Surtout, la CNIL s'est inquiétée de la collecte de données venant de personnes ou de lieux "habituellement" protégés, tels que les cabinets d'avocat, de médecin, d'huissier, ou les locaux d'un journal, via des ordinateurs portables notamment.
La rédaction du projet de loi "permettrait de collecter des données transitant sur des systèmes utilisés par des personnes protégées par le législateur en raison des secrets particuliers liés à l'exercice de leur profession, ou de les collecter dans les lieux de travail ou domiciles de ces dernières", écrit-elle.
Sur ce point, la CNIL, selon son secrétaire général, Yann Padova, aurait obtenu des garanties du gouvernement. Enfin, l'utilisation des logiciels espions étant soumise à l'autorisation d'un juge d'instruction, la Commission "s'interroge sur l'impact éventuel " de la réforme de la procédure pénale qui pourrait aboutir à la disparition dudit juge...
FICHIERS ÉTENDUS
Consultée sur d'autres articles de la Loppsi II, la CNIL s'est émue, en particulier, de l'extension de fichiers de police d'analyse sérielle, comme le fichier Salvac, créé en 2003 après les crimes de Michel Fourniret pour collecter et recouper les informations sur les tueurs en série, "à la petite et moyenne délinquance de masse". La Commission a constaté que l'usage des analyses sérielles serait étendu à des infractions moins graves, encourant des peines d'une durée de cinq ans d'emprisonnement.
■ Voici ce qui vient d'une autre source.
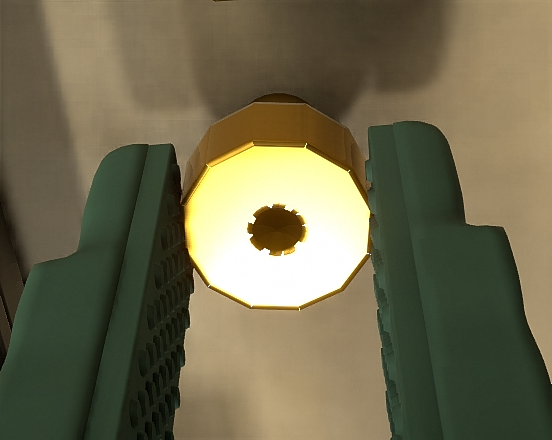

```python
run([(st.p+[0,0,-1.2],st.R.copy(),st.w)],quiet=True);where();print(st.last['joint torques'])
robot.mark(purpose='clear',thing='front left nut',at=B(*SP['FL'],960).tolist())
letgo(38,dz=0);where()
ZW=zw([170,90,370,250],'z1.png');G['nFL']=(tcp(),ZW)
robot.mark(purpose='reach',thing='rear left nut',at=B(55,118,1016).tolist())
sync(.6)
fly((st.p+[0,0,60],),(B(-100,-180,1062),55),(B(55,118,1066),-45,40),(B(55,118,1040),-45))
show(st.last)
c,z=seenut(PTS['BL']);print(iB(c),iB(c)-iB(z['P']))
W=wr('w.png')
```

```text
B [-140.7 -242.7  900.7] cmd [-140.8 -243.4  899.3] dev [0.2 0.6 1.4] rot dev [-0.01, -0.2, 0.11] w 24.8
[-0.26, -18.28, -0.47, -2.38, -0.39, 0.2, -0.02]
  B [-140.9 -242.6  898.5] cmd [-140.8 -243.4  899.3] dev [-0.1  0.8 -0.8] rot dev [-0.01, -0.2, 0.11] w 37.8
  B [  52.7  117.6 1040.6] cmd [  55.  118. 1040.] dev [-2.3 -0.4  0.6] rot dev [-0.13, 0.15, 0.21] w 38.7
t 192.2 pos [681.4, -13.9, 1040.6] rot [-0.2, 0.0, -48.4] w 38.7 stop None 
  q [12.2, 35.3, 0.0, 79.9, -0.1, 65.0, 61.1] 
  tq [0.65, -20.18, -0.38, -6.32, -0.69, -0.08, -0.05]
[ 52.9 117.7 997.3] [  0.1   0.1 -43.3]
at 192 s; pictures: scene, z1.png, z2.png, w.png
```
Les vols en récidive entreraient ainsi dans cette catégorie.
En outre, le champ de la collecte des données personnelles est étendu, dans le projet de loi, à toutes les personnes dont l'identité est citée dans une procédure judiciaire, qu'il s'agisse de l'entourage de personnes mises en cause ou de simples témoins cités dans les procès-verbaux. "Les fichiers d'analyse prendront une ampleur nouvelle, qui en change la nature, car ils ne seront plus limités aux infractions les plus graves", s'insurge la CNIL dans son avis, en se disant "extrêmement réservée sur la mise en oeuvre d'une telle extension".
"Cela revient à faire du profilage, c'est un enjeu très lourd", explique son secrétaire général Yann Padova pour qui, cette méthode d'enquête, en vogue aux Etats-Unis, met à mal la notion de présomption d'innocence en présupposant que des individus cités, cumulant plusieurs caractéristiques, risquent de commettre un crime ou un délit. Mais là encore, selon M. Padova, le gouvernement serait revenu en arrière.
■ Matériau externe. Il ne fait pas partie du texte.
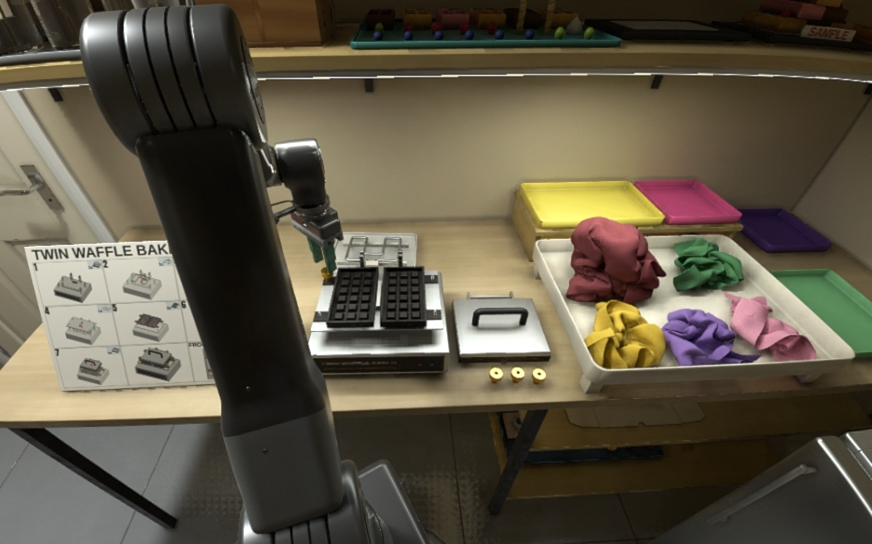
Les fichiers seront en outre ouverts à un plus grand nombre de destinataires. Au même titre que les policiers et les gendarmes, la douane judiciaire accédera aux informations des fichiers d'analyse sérielle. De même, le projet de loi envisage que l'administration pénitentiaire soit destinataire du fichier judiciaire national automatisé des auteurs d'infractions sexuelles (Fijais) lors de la mise sous écrou d'une personne. Il est prévu que les officiers de police judiciaire accèdent à ce fichier créé en 2004, sans le contrôle préalable d'un magistrat.
Or la CNIL "ne souhaite pas voir remise en cause" cette autorisation "au regard du caractère extrêmement sensible et spécialisé de ce fichier".
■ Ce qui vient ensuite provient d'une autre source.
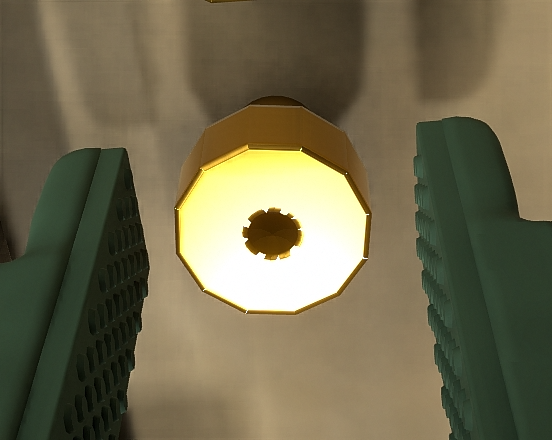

Comme elle l'avait fait au mois de janvier lors de la remise de son rapport de contrôle sur le plus gros fichier de police, le STIC (Système de traitement des infractions constatées), la Commission rappelle son souhait de voir modifier la loi pour permettre les mises à jour des fichiers et l'effacement des données qui persistent même lors d'absence d'infraction constatée ou de classement sans suite.
Isabelle Mandraud
Un avis qui ne porte que sur sept articles du projet de loi
Saisie pour avis par le ministère de l'intérieur sur le projet d'orientation et de programmation de la sécurité intérieure, la Commission nationale de l'informatique et des libertés (CNIL) s'est penchée sur le texte dès le 16 avril. Mais elle n'a pu le faire que dans le périmètre de sa saisine, 7 articles, alors que le projet de loi en contient plus de 40. Elle n'a pu ainsi se prononcer sur l'équilibre général ni même sur les nouvelles dispositions relatives à la vidéosurveillance, dont une partie pourra être déléguée à des partenaires privés. A la demande du président de la commission des lois de l'Assemblée, Jean-Luc Warsmann, l'avis de la CNIL est pour la première fois rendu public. Avant la loi du 12 mai sur la clarification du droit, cela restait confidentiel.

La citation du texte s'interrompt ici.